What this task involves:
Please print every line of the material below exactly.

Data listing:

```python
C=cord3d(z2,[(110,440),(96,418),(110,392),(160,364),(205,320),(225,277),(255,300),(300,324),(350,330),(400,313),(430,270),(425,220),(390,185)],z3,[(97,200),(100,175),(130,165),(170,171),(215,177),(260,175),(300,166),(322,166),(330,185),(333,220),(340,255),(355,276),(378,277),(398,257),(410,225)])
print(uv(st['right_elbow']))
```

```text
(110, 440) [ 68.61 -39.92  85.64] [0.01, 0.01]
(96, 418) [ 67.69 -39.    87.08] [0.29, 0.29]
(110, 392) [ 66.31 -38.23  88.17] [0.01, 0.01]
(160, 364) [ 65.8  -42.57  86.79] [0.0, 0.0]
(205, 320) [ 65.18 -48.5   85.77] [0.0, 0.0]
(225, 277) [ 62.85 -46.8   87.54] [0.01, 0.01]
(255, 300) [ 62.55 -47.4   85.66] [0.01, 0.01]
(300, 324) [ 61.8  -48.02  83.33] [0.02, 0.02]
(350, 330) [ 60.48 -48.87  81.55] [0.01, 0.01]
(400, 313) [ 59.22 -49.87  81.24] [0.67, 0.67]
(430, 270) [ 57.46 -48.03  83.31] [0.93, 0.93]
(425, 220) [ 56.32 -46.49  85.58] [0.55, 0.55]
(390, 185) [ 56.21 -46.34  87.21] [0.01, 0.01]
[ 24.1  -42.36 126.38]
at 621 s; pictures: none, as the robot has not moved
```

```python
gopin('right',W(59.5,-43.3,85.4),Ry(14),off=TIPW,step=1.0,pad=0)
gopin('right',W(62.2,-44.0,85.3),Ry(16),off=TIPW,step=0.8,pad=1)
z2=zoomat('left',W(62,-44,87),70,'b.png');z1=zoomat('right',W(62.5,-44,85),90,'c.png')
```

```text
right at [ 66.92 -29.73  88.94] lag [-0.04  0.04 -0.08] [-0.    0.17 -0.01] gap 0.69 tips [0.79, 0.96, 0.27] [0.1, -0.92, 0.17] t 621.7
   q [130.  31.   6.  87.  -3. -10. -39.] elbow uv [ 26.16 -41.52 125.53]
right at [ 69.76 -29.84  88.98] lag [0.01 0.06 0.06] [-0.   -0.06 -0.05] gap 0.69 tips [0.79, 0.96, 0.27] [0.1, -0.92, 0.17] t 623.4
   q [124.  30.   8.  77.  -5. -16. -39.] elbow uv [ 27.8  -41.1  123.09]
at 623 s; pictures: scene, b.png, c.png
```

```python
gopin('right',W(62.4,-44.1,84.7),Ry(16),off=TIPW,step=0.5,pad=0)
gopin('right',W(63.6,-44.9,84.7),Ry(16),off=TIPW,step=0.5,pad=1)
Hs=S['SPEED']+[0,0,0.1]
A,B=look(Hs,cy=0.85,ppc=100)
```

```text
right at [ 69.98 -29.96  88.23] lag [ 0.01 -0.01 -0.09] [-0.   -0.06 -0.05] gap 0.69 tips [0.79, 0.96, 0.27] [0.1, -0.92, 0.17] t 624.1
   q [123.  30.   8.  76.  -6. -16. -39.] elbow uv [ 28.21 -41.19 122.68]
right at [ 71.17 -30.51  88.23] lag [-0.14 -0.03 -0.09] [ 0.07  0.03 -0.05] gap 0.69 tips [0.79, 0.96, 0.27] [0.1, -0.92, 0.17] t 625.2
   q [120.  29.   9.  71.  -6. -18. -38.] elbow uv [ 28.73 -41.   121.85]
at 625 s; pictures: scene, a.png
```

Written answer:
```python
C=cord3d(z2,[(110,440),(96,418),(110,392),(160,364),(205,320),(225,277),(255,300),(300,324),(350,330),(400,313),(430,270),(425,220),(390,185)],z3,[(97,200),(100,175),(130,165),(170,171),(215,177),(260,175),(300,166),(322,166),(330,185),(333,220),(340,255),(355,276),(378,277),(398,257),(410,225)])
print(uv(st['right_elbow']))
```

```text
(110, 440) [ 68.61 -39.92  85.64] [0.01, 0.01]
(96, 418) [ 67.69 -39.    87.08] [0.29, 0.29]
(110, 392) [ 66.31 -38.23  88.17] [0.01, 0.01]
(160, 364) [ 65.8  -42.57  86.79] [0.0, 0.0]
(205, 320) [ 65.18 -48.5   85.77] [0.0, 0.0]
(225, 277) [ 62.85 -46.8   87.54] [0.01, 0.01]
(255, 300) [ 62.55 -47.4   85.66] [0.01, 0.01]
(300, 324) [ 61.8  -48.02  83.33] [0.02, 0.02]
(350, 330) [ 60.48 -48.87  81.55] [0.01, 0.01]
(400, 313) [ 59.22 -49.87  81.24] [0.67, 0.67]
(430, 270) [ 57.46 -48.03  83.31] [0.93, 0.93]
(425, 220) [ 56.32 -46.49  85.58] [0.55, 0.55]
(390, 185) [ 56.21 -46.34  87.21] [0.01, 0.01]
[ 24.1  -42.36 126.38]
at 621 s; pictures: none, as the robot has not moved
```

```python
gopin('right',W(59.5,-43.3,85.4),Ry(14),off=TIPW,step=1.0,pad=0)
gopin('right',W(62.2,-44.0,85.3),Ry(16),off=TIPW,step=0.8,pad=1)
z2=zoomat('left',W(62,-44,87),70,'b.png');z1=zoomat('right',W(62.5,-44,85),90,'c.png')
```

```text
right at [ 66.92 -29.73  88.94] lag [-0.04  0.04 -0.08] [-0.    0.17 -0.01] gap 0.69 tips [0.79, 0.96, 0.27] [0.1, -0.92, 0.17] t 621.7
   q [130.  31.   6.  87.  -3. -10. -39.] elbow uv [ 26.16 -41.52 125.53]
right at [ 69.76 -29.84  88.98] lag [0.01 0.06 0.06] [-0.   -0.06 -0.05] gap 0.69 tips [0.79, 0.96, 0.27] [0.1, -0.92, 0.17] t 623.4
   q [124.  30.   8.  77.  -5. -16. -39.] elbow uv [ 27.8  -41.1  123.09]
at 623 s; pictures: scene, b.png, c.png
```

```python
gopin('right',W(62.4,-44.1,84.7),Ry(16),off=TIPW,step=0.5,pad=0)
gopin('right',W(63.6,-44.9,84.7),Ry(16),off=TIPW,step=0.5,pad=1)
Hs=S['SPEED']+[0,0,0.1]
A,B=look(Hs,cy=0.85,ppc=100)
```

```text
right at [ 69.98 -29.96  88.23] lag [ 0.01 -0.01 -0.09] [-0.   -0.06 -0.05] gap 0.69 tips [0.79, 0.96, 0.27] [0.1, -0.92, 0.17] t 624.1
   q [123.  30.   8.  76.  -6. -16. -39.] elbow uv [ 28.21 -41.19 122.68]
right at [ 71.17 -30.51  88.23] lag [-0.14 -0.03 -0.09] [ 0.07  0.03 -0.05] gap 0.69 tips [0.79, 0.96, 0.27] [0.1, -0.92, 0.17] t 625.2
   q [120.  29.   9.  71.  -6. -18. -38.] elbow uv [ 28.73 -41.   121.85]
at 625 s; pictures: scene, a.png
```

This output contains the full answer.